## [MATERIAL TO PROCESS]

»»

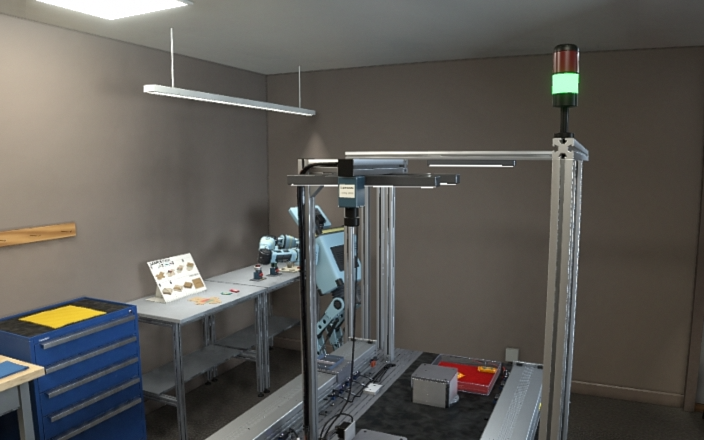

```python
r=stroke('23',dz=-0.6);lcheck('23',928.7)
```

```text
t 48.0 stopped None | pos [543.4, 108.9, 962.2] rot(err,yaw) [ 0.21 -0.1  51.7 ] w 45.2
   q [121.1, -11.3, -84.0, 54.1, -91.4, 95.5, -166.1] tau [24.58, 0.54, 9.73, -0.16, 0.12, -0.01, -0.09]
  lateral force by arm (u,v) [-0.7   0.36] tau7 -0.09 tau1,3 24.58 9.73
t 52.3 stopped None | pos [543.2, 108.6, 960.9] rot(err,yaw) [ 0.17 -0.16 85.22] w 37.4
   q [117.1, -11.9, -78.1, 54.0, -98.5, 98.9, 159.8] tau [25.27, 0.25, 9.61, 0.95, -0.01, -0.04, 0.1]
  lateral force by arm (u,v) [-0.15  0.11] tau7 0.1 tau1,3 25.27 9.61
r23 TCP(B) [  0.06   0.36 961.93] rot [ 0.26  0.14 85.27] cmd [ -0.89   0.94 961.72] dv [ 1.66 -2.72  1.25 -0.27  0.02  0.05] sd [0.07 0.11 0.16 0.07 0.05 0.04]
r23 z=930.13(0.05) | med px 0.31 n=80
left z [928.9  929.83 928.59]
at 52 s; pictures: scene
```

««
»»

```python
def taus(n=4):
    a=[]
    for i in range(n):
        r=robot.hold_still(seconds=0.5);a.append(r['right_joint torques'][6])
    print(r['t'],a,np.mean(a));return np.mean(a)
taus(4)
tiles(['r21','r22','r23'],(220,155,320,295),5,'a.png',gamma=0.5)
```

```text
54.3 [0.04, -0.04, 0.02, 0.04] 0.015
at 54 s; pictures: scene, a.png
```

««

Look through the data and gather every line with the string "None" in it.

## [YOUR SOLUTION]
t 48.0 stopped None | pos [543.4, 108.9, 962.2] rot(err,yaw) [ 0.21 -0.1  51.7 ] w 45.2
t 52.3 stopped None | pos [543.2, 108.6, 960.9] rot(err,yaw) [ 0.17 -0.16 85.22] w 37.4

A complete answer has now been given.